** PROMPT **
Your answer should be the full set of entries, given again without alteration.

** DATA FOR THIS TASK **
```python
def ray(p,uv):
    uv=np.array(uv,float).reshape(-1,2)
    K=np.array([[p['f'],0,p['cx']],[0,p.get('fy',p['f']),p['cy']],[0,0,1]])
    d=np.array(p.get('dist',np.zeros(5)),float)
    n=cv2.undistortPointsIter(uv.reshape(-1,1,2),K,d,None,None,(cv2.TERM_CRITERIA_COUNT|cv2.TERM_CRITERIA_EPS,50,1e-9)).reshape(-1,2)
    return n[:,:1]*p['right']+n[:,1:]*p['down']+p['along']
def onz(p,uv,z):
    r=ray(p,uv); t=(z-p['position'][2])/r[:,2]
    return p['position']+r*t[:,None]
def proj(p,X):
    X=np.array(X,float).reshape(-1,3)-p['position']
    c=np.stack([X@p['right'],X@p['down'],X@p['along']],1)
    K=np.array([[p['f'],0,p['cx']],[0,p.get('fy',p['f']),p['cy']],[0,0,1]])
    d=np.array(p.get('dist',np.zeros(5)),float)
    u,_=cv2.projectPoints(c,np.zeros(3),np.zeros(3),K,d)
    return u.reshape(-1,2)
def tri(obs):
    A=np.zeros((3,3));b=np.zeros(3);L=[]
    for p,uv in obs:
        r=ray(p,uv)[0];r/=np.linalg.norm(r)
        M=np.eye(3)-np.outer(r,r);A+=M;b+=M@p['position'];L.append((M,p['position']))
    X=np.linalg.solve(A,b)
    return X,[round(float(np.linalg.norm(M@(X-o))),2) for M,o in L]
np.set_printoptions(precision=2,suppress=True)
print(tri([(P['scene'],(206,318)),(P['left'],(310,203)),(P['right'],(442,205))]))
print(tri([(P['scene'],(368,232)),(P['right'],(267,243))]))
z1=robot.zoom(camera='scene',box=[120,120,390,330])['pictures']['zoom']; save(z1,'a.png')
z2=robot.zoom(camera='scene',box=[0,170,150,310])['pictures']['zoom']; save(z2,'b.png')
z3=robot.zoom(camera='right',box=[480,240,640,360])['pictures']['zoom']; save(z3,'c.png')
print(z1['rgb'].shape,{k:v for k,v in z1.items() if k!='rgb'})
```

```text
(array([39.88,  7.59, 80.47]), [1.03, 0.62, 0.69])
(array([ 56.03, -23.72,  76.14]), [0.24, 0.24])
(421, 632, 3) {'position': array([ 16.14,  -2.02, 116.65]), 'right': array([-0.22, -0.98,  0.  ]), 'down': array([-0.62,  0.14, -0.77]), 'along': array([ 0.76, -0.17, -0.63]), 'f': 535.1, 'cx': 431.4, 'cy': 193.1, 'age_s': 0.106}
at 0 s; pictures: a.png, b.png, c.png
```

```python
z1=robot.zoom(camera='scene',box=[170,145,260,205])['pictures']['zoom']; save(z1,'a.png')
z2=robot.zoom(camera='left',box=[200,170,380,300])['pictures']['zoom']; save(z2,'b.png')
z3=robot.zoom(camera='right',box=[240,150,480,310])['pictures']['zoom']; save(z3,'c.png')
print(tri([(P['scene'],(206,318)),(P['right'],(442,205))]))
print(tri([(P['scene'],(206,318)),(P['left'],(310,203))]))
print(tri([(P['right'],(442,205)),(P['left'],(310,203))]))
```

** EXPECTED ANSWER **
```python
def ray(p,uv):
    uv=np.array(uv,float).reshape(-1,2)
    K=np.array([[p['f'],0,p['cx']],[0,p.get('fy',p['f']),p['cy']],[0,0,1]])
    d=np.array(p.get('dist',np.zeros(5)),float)
    n=cv2.undistortPointsIter(uv.reshape(-1,1,2),K,d,None,None,(cv2.TERM_CRITERIA_COUNT|cv2.TERM_CRITERIA_EPS,50,1e-9)).reshape(-1,2)
    return n[:,:1]*p['right']+n[:,1:]*p['down']+p['along']
def onz(p,uv,z):
    r=ray(p,uv); t=(z-p['position'][2])/r[:,2]
    return p['position']+r*t[:,None]
def proj(p,X):
    X=np.array(X,float).reshape(-1,3)-p['position']
    c=np.stack([X@p['right'],X@p['down'],X@p['along']],1)
    K=np.array([[p['f'],0,p['cx']],[0,p.get('fy',p['f']),p['cy']],[0,0,1]])
    d=np.array(p.get('dist',np.zeros(5)),float)
    u,_=cv2.projectPoints(c,np.zeros(3),np.zeros(3),K,d)
    return u.reshape(-1,2)
def tri(obs):
    A=np.zeros((3,3));b=np.zeros(3);L=[]
    for p,uv in obs:
        r=ray(p,uv)[0];r/=np.linalg.norm(r)
        M=np.eye(3)-np.outer(r,r);A+=M;b+=M@p['position'];L.append((M,p['position']))
    X=np.linalg.solve(A,b)
    return X,[round(float(np.linalg.norm(M@(X-o))),2) for M,o in L]
np.set_printoptions(precision=2,suppress=True)
print(tri([(P['scene'],(206,318)),(P['left'],(310,203)),(P['right'],(442,205))]))
print(tri([(P['scene'],(368,232)),(P['right'],(267,243))]))
z1=robot.zoom(camera='scene',box=[120,120,390,330])['pictures']['zoom']; save(z1,'a.png')
z2=robot.zoom(camera='scene',box=[0,170,150,310])['pictures']['zoom']; save(z2,'b.png')
z3=robot.zoom(camera='right',box=[480,240,640,360])['pictures']['zoom']; save(z3,'c.png')
print(z1['rgb'].shape,{k:v for k,v in z1.items() if k!='rgb'})
```

```text
(array([39.88,  7.59, 80.47]), [1.03, 0.62, 0.69])
(array([ 56.03, -23.72,  76.14]), [0.24, 0.24])
(421, 632, 3) {'position': array([ 16.14,  -2.02, 116.65]), 'right': array([-0.22, -0.98,  0.  ]), 'down': array([-0.62,  0.14, -0.77]), 'along': array([ 0.76, -0.17, -0.63]), 'f': 535.1, 'cx': 431.4, 'cy': 193.1, 'age_s': 0.106}
at 0 s; pictures: a.png, b.png, c.png
```

```python
z1=robot.zoom(camera='scene',box=[170,145,260,205])['pictures']['zoom']; save(z1,'a.png')
z2=robot.zoom(camera='left',box=[200,170,380,300])['pictures']['zoom']; save(z2,'b.png')
z3=robot.zoom(camera='right',box=[240,150,480,310])['pictures']['zoom']; save(z3,'c.png')
print(tri([(P['scene'],(206,318)),(P['right'],(442,205))]))
print(tri([(P['scene'],(206,318)),(P['left'],(310,203))]))
print(tri([(P['right'],(442,205)),(P['left'],(310,203))]))
```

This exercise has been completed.